Is It Possible to De-Luxurize? Squashing a Misperception

squash elite preppy sport wealthy prep

The sport of squash was mentioned in the New York Times yesterday and not surprisingly the article focused on squash as an elite sport played by the wealthy and used as a means to get budding yuppies cubs into the nation’s top colleges and private schools.

Squash currently suffers from a problem that most brands would kill to have: its perception as a luxury product. The issue is one of mass appeal. In order for squash to attain more mainstream sports status, it must shed its connotations of the Ivy League and Greenwich, and instead return the focus to the game itself. Squash is really one of the great branding case studies that could ever exist. The sport’s brand also creates an interesting question: can a service or product de-luxurize itself? Of course the answer is yes, as has been witnessed by many products that loose their niche appeal when they appeal to a more mainstream audience. In the case of squash, however, it’s not nearly so easy.

For example, when Trinity College started beating Harvard and Yale by many accounts, squash should have lost its elite appeal. It did not. The best players started to attend Trinity over Harvard and the sport become more popular among college players – not less. Nevertheless, despite such a shifting paradigm and the best efforts of squash publicists and organizations to dispel the elitist aura, the media continues to push the “sexier’ story of squash being played among the Gossip Girl crowd. And unfortunately, US media still controls the world.

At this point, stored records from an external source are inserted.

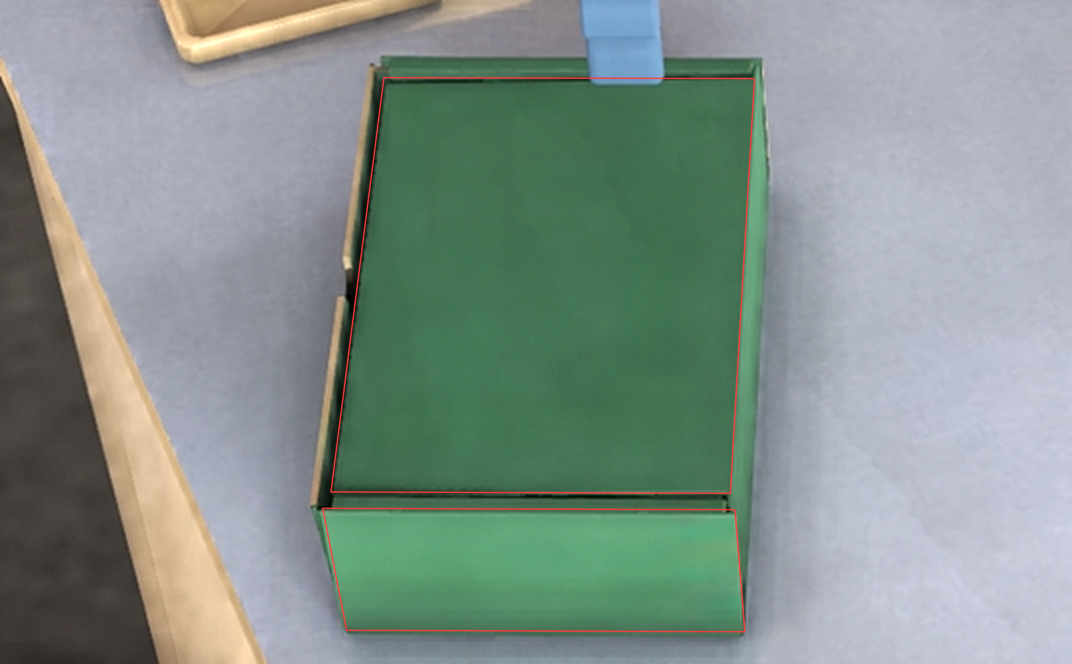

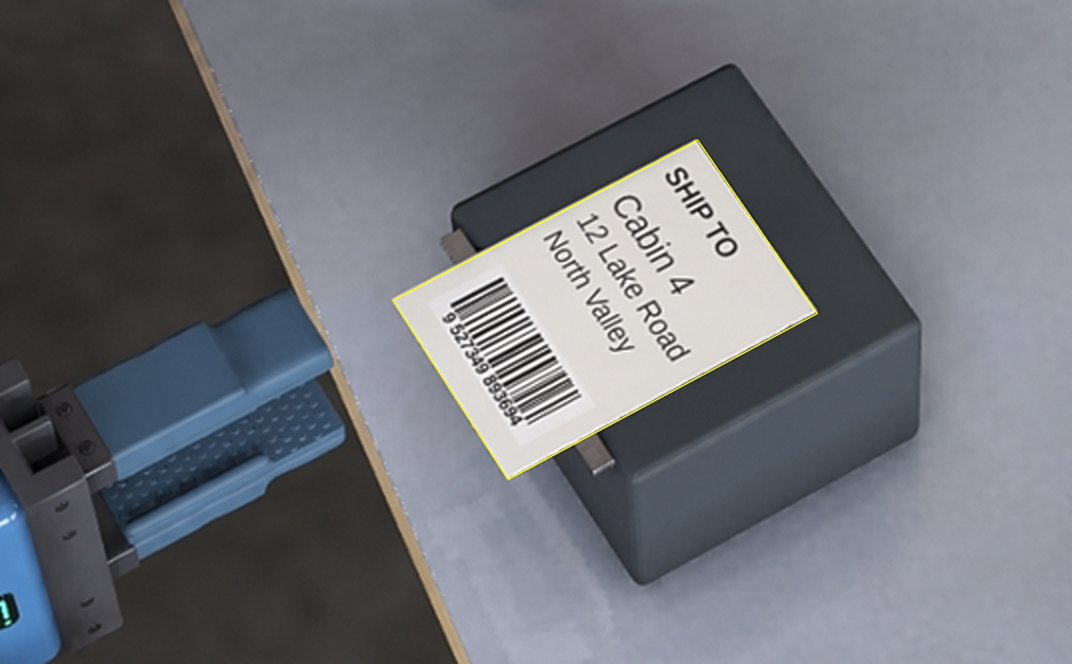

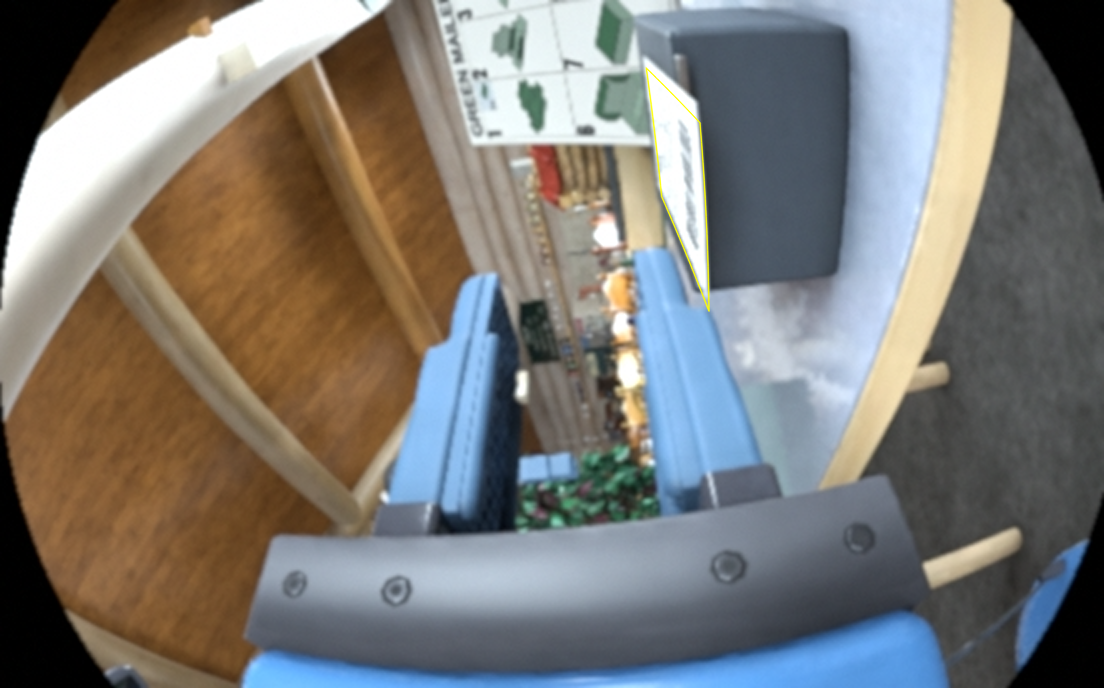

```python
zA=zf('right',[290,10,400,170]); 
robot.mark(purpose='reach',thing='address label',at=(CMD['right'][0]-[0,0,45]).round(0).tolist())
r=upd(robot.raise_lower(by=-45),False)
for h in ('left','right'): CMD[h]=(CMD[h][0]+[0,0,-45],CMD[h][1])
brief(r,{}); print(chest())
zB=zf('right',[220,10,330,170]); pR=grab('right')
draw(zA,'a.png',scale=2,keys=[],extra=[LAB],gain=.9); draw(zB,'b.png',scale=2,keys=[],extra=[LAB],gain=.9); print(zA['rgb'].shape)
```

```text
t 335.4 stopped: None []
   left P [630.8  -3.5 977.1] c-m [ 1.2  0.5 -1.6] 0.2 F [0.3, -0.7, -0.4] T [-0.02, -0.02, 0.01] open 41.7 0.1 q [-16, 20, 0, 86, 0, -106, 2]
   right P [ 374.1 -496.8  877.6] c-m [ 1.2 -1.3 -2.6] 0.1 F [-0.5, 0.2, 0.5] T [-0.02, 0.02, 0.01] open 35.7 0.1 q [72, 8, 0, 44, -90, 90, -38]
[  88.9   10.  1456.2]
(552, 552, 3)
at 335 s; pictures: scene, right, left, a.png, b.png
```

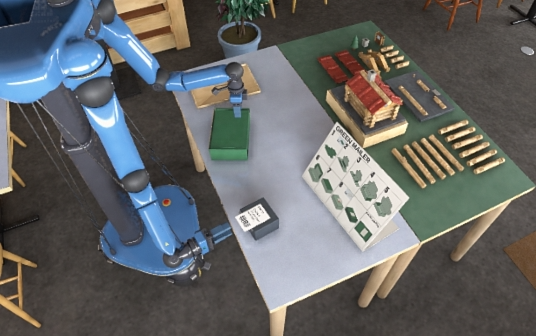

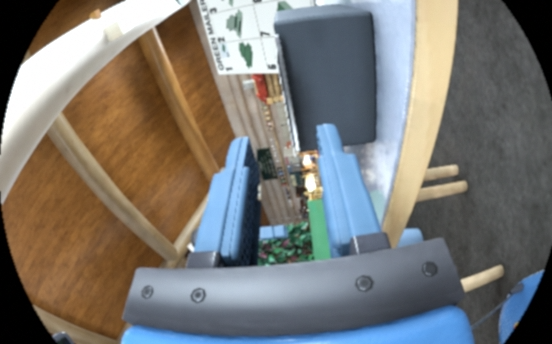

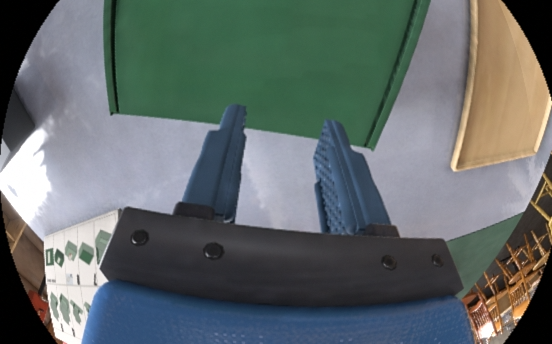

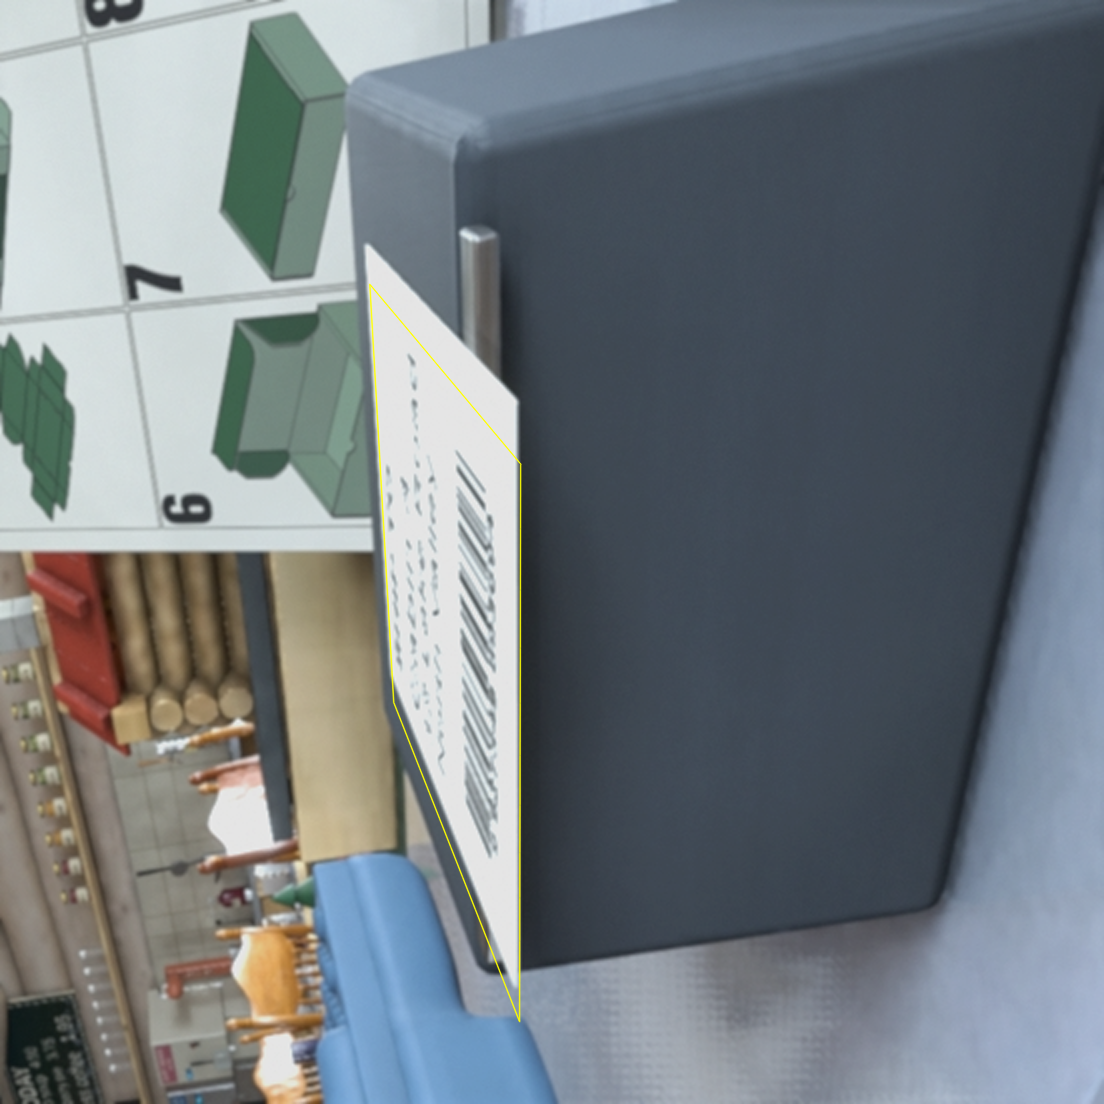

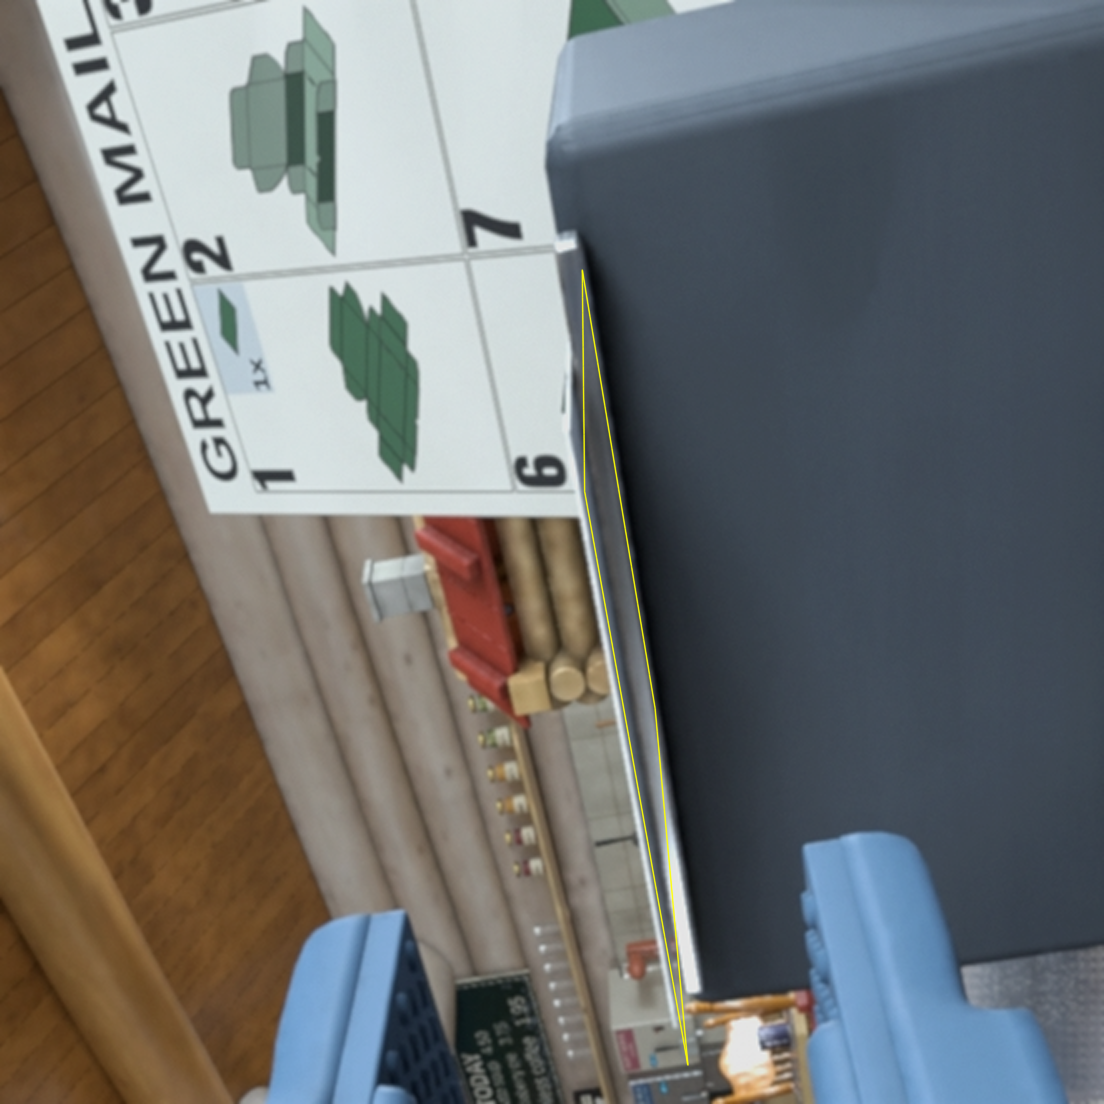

While squash isn’t close to popular here in the States, overseas it is a widely played sport with many public court facilities. Egypt, India, and the UK. In fact, the top American player worldwide is barely in ranked in the top 50 – a non-squash player would likely assume squash to be an American sport. They’d be wrong. The key to squash’s ability to gain traction and change its image starts with acquiring major sponsors in the United States. The reason being that US based tournaments are the only ones capable of generating significant money and media endorsements (television, etc). And here in lies one of the many conundrums. The big sponsors, all want to sponsor squash the luxury sport (past sponsors include: Lehman Brothers, Bear Sterns, etc) not squash the sport played by the world’s most fit athletes.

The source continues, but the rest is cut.